Although Muslims form just 15% of the population of the district, the region has been at the receiving end of Islamophobia for the past decade and a half. It has been demonised by the media, Indian cinema and even the Hindu right-wing, by dubbing it a ‘terror factory’ to polarise votes on sectarian lines.
Yogi Adityanath, the current chief minister of Uttar Pradesh wrote an article – ‘Atank ka gadh, Azamgarh (Terror hub, Azamgarh)’ – about how he survived an alleged murderous attack in the district in 2007.
In 2008, two students – Atif Ameen and Mohammed Sajid – were shot dead in encounter and another person, Zeeshan, was arrested by the police in the Batla House case in Delhi on charges of terror. All three were from this area.
The Batla House encounter was debated and heavily contested by human rights activists and lawyers. The authenticity of the incident is mired with complicated questions till date. In fact, in 2016, the police claimed that Mohammed Sajid did not die in the encounter but fled and later joined ISIS. This is also heavily debated, since the police could not provide any proof.
In line with global Islamophobia, heightened after the 9/11 attacks in the US, this was the time when the Indian police and state agencies were desperate to ‘root out Islamic terror.’ After the Batla House encounter, the Lucknow Bar Association took a call that none of its lawyer members will take up cases of terror accused.
According to a Supreme Court ruling, Article 21 of the constitution entitles prisoners to a fair and speedy trial as part of their fundamental right to life and liberty. However, a significant number of undertrials are from socio-economically deprived backgrounds and have no access to legal aid. This hampers their ability to defend themselves in court and they end up spending long stretches in jail.
This is when Rihai Manch was formed. It was headed by Mohd Shoaib, a senior advocate in Lucknow. He was brutally assaulted by fellow lawyers within court premises for defending several terror accused.
Rajeev Yadav, a young journalist who grew up in Azamgarh, and as a student leader raised issues of communalism and human rights in the Poorvanchal region, joined Shoaib. Yadav had earlier dipped his toes in activism as a member of the People’s Union of Civil Liberties. He is now the general secretary of the organisation.
Azamgarh was at the centre of global terror conspiracies. In 2008, two young men from Azamgarh were detained by the police. They allegedly hung them upside down and beat them up in order to find out their links with terror outfits in Kashmir. The police asked, “Tell us the names of all the Kashmiris you know!”
They replied, “Farooq Abdullah, Omar Abdullah.” The then chief minister of Jammu and Kashmir and his son. They were thrashed more for this answer.
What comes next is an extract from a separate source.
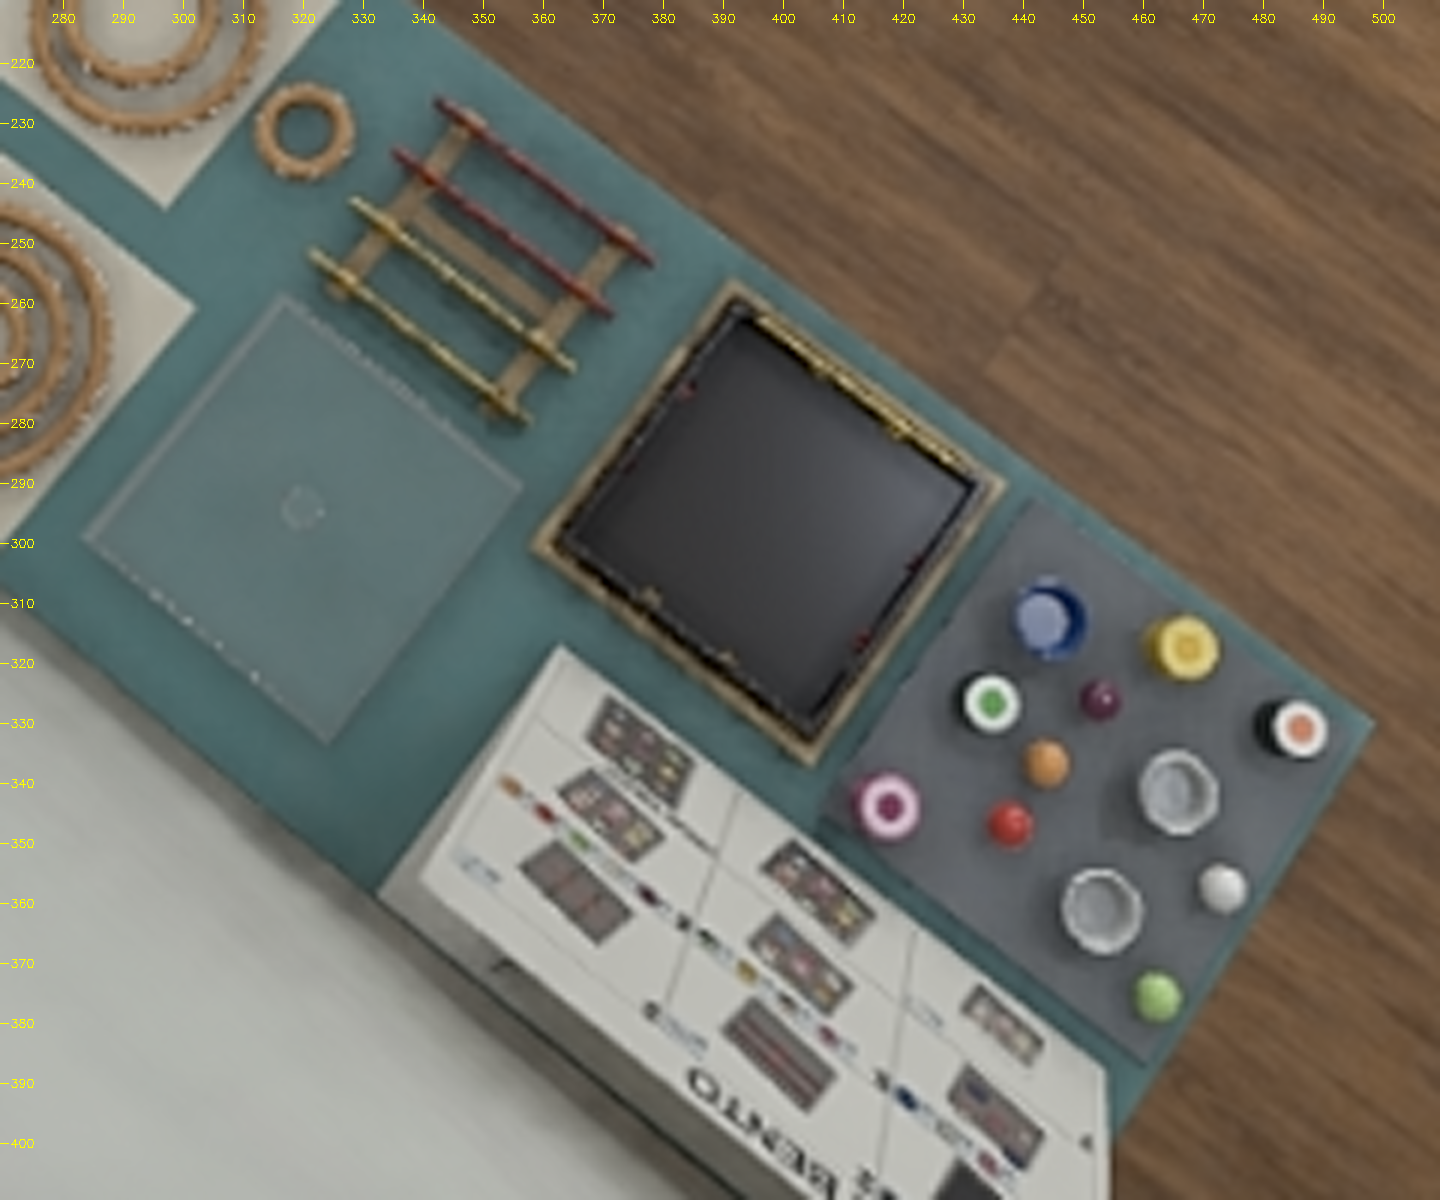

Yadav points out the silliness of such operations that still continue, “If tomorrow, a person from rural UP, who has not seen the world at all, is asked to name someone from America, they will say Donald Trump and Barack Obama, because those are the only people they have heard of from America in the media.”
The two men were released a week later, following Rihai Manch’s intervention.
“Azamgarh was the scapegoat, and poor, uneducated young men from the city were repeatedly used as fodder by the police,” Yadav says.

Rajeev Yadav. Photo: Neha Dixit
Till date, Rihai Manch has managed to get at least 17 people absolved of such cases and released from jail through legal aid, advocacy, protests and media campaigns. This is a no small feat, since the National Crime Records Bureau prison data for 2015 suggests that over two-thirds of all jail inmates in India are undertrials. Over 55% of undertrials across the country are either Muslims, Dalits or tribals; their share among undertrials is clearly disproportionate to their population.